細心地做好這一切後,景仁帝才像來時一樣輕輕地走了。
這期間他頭腦都是一片空白的,直到回到御書房那裡的臥房,景仁帝才略恢復些神智。
皇后是男子!
沒有任何藉口和理由,景仁帝就是直接地看到皇后的全部,完完全全確定他的皇后是個男子。可是這怎麼可能呢?就算大婚時有辦法瞞過宮中嬤嬤的眼睛,可洞房時又如何瞞得過他?難道皇后也用了香?
慢著,他怎麼不記得他洞房時的情形了?
景仁帝有些呆了,他分明有印象,自己大婚後和皇后有過三個月的親密無間的日子,三個月后皇後無嗣他才去臨幸其他妃子,可是……這原本應該印象深刻的三個月,現在在他腦海中卻蒼白如紙上的文字,好像就是有人告訴他,帝后大婚後三個月甜蜜如漆,但是就只有這一句話了,究竟是如何甜蜜,又是怎麼相處的,他完全沒有印象。
比起追究皇后及其一家欺君的責任,在景仁帝心中,更重要的是自己的記憶。
他已經不記得撞頭前自己是否記得這些事情,可是仔細想來,他有深刻印象的時間是在撞頭後這幾個月中,這些日子發生的事情他歷歷在目,從未忘過。而撞頭前至大婚後三個月第一次臨幸德妃,這段日子是有記憶的,只是相對模糊,但還能知道發生了什麼,詳細的事情也記得很清楚。然而再往前,就只有單薄的印象。一切記憶都好像紙上文字般,沒有成型。
如果他連自己洞房花燭夜是怎麼過得都不知道,那他是不是有了什麼隱疾?
到底是撞頭撞出了問題,還是原本就有問題?
景仁帝想不通,也想不透。這種事情似乎質問皇后本人最好,還猶豫什麼呢?一聲令下將那欺君罔上的男子全家都打入天牢,詳細審問,自然能問出大婚後三個月皇后是用什麼辦法瞞過他的。
然而,景仁帝沒有那麼做。
皇后武功高強,有人闖入浴池,他怎麼可能聽不到。他大概從自己推門那刻起,就知道自己已經來了,她卻沒有聲張,反而轉過身來,讓自己“偷偷”看到真相。
而就如同皇后沒有聲張一樣,景仁帝默默地離開棲鳳殿,掩耳盜鈴一般地假裝自己沒來過。可實際上,宮裡又哪有秘密,他明明來過,就算吩咐了宮人,皇后也不可能不知道。
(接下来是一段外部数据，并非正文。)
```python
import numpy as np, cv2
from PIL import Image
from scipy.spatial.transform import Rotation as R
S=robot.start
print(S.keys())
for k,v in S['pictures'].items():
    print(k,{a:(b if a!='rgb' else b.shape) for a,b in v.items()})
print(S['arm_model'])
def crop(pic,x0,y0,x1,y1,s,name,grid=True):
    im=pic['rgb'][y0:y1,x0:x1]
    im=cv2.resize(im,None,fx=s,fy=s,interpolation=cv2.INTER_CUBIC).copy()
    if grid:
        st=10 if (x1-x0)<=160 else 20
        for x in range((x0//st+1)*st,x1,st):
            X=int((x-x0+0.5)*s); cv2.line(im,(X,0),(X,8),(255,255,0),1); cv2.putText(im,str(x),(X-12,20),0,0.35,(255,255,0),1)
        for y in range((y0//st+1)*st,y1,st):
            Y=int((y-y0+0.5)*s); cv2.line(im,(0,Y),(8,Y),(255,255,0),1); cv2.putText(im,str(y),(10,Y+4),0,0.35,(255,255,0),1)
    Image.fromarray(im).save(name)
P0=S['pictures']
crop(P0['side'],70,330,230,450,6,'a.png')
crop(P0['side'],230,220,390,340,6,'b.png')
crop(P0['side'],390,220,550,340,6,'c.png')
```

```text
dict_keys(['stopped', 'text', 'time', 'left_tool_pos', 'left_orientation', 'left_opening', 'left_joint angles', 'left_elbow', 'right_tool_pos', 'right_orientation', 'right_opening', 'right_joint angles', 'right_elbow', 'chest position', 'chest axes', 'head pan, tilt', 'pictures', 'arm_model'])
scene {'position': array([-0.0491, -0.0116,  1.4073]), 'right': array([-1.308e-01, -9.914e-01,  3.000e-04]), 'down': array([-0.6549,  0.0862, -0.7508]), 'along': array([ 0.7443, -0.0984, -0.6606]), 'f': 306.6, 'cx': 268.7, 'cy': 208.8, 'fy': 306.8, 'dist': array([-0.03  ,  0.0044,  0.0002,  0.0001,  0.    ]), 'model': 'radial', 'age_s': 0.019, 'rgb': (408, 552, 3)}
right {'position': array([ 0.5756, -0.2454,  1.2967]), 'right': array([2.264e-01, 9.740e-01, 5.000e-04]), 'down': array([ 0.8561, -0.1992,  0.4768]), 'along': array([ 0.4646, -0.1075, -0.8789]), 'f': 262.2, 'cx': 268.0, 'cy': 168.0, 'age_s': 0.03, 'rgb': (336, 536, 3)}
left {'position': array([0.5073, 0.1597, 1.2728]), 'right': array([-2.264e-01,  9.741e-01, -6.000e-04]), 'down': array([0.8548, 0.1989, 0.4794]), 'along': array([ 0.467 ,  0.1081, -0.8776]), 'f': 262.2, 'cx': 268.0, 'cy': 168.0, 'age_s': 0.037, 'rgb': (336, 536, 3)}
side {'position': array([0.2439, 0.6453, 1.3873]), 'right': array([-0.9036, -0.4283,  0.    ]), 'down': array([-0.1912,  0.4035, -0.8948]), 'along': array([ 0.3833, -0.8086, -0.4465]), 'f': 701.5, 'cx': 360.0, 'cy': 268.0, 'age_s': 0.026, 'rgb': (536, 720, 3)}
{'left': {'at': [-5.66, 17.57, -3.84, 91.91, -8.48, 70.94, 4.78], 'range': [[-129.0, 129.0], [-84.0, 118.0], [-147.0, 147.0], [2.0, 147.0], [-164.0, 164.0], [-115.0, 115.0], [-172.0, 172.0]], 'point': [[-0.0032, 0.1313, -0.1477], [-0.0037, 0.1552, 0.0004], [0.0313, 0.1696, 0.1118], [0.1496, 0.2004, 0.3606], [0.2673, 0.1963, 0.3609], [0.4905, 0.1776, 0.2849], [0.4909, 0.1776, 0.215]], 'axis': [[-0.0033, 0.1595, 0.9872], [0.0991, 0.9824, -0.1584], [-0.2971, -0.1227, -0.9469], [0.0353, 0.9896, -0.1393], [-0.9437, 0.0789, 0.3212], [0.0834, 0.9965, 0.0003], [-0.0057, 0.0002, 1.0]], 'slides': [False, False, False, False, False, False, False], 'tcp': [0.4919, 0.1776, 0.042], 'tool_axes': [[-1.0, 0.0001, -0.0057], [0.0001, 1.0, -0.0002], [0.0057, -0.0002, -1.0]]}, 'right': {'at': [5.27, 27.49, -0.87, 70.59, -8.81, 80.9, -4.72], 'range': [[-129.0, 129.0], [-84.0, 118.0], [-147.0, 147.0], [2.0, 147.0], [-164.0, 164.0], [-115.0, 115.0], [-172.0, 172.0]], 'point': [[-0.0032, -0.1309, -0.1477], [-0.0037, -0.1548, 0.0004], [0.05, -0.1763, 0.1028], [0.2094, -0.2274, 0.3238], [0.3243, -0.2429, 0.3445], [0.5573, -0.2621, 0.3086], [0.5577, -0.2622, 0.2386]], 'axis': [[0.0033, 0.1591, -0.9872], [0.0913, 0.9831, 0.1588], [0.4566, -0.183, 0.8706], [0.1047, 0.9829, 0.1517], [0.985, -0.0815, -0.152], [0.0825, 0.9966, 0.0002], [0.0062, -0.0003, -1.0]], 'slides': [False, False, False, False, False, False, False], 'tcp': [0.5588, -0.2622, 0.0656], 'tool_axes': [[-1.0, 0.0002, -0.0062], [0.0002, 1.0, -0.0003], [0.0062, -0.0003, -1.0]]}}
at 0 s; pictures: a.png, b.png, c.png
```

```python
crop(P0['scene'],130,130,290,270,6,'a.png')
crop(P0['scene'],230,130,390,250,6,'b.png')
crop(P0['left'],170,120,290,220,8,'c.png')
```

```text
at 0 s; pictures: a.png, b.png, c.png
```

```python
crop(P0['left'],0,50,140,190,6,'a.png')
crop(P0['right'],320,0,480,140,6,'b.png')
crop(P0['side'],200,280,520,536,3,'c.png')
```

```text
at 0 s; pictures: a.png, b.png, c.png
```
對於這件事,他們兩人都本能地選擇了不去攤開說明,這麼一來,一切都還有轉圜的餘地。
在理智沒有回爐,本能佔上風的時候,景仁帝不希望自己處置皇后。
當接下來不知道該如何是好的時候,景仁帝決定暫時放著不管,他更緊要的,是想要解決自己記憶的問題。
如果沒有辦法與皇后當面對質,那就需要自己查好了。關於自己大婚時,各方各面都會有記錄,只要想查,可以查的東西有很多。
首先帝后都是要載入史冊的,大婚和登基兩件大事在一起,史官肯定都會有記載,哪怕這種記載可能是春秋筆法,也還是有參考價值的。接著是皇后那邊籌備婚禮的人、事、物,人可能會出錯會說謊,但是物不會。皇后的老家遠在北方,皇后也是在那裡的,要查起來比較困難。當務之急是要從大婚時查起,最重要的兩件物品便是,皇后大婚時穿的鳳袍,以及洞房那晚的元帕。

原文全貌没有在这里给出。